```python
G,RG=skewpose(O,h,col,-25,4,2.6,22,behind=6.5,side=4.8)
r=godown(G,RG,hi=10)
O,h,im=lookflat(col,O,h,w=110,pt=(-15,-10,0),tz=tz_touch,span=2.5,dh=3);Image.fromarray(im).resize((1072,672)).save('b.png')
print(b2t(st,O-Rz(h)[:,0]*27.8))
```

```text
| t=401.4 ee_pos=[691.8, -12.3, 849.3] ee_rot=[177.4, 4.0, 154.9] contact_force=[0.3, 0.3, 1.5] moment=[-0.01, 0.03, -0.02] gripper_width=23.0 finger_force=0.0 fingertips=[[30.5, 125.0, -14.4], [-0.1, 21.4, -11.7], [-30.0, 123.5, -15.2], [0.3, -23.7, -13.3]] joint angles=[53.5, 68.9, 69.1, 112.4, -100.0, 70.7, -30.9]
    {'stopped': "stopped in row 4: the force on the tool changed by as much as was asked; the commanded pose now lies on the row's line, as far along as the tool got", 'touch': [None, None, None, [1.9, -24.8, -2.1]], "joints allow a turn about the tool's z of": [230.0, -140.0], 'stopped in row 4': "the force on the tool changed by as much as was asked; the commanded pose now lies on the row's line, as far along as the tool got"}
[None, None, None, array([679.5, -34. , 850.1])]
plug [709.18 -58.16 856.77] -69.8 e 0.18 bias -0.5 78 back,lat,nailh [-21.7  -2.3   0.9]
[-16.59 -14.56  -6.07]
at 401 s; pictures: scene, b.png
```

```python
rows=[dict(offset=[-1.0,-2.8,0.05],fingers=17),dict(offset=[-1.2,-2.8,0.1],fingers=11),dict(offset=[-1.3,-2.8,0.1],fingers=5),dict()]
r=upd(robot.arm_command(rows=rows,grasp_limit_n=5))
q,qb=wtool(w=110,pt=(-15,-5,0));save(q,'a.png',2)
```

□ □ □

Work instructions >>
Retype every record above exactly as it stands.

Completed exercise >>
```python
G,RG=skewpose(O,h,col,-25,4,2.6,22,behind=6.5,side=4.8)
r=godown(G,RG,hi=10)
O,h,im=lookflat(col,O,h,w=110,pt=(-15,-10,0),tz=tz_touch,span=2.5,dh=3);Image.fromarray(im).resize((1072,672)).save('b.png')
print(b2t(st,O-Rz(h)[:,0]*27.8))
```

```text
| t=401.4 ee_pos=[691.8, -12.3, 849.3] ee_rot=[177.4, 4.0, 154.9] contact_force=[0.3, 0.3, 1.5] moment=[-0.01, 0.03, -0.02] gripper_width=23.0 finger_force=0.0 fingertips=[[30.5, 125.0, -14.4], [-0.1, 21.4, -11.7], [-30.0, 123.5, -15.2], [0.3, -23.7, -13.3]] joint angles=[53.5, 68.9, 69.1, 112.4, -100.0, 70.7, -30.9]
    {'stopped': "stopped in row 4: the force on the tool changed by as much as was asked; the commanded pose now lies on the row's line, as far along as the tool got", 'touch': [None, None, None, [1.9, -24.8, -2.1]], "joints allow a turn about the tool's z of": [230.0, -140.0], 'stopped in row 4': "the force on the tool changed by as much as was asked; the commanded pose now lies on the row's line, as far along as the tool got"}
[None, None, None, array([679.5, -34. , 850.1])]
plug [709.18 -58.16 856.77] -69.8 e 0.18 bias -0.5 78 back,lat,nailh [-21.7  -2.3   0.9]
[-16.59 -14.56  -6.07]
at 401 s; pictures: scene, b.png
```

```python
rows=[dict(offset=[-1.0,-2.8,0.05],fingers=17),dict(offset=[-1.2,-2.8,0.1],fingers=11),dict(offset=[-1.3,-2.8,0.1],fingers=5),dict()]
r=upd(robot.arm_command(rows=rows,grasp_limit_n=5))
q,qb=wtool(w=110,pt=(-15,-5,0));save(q,'a.png',2)
```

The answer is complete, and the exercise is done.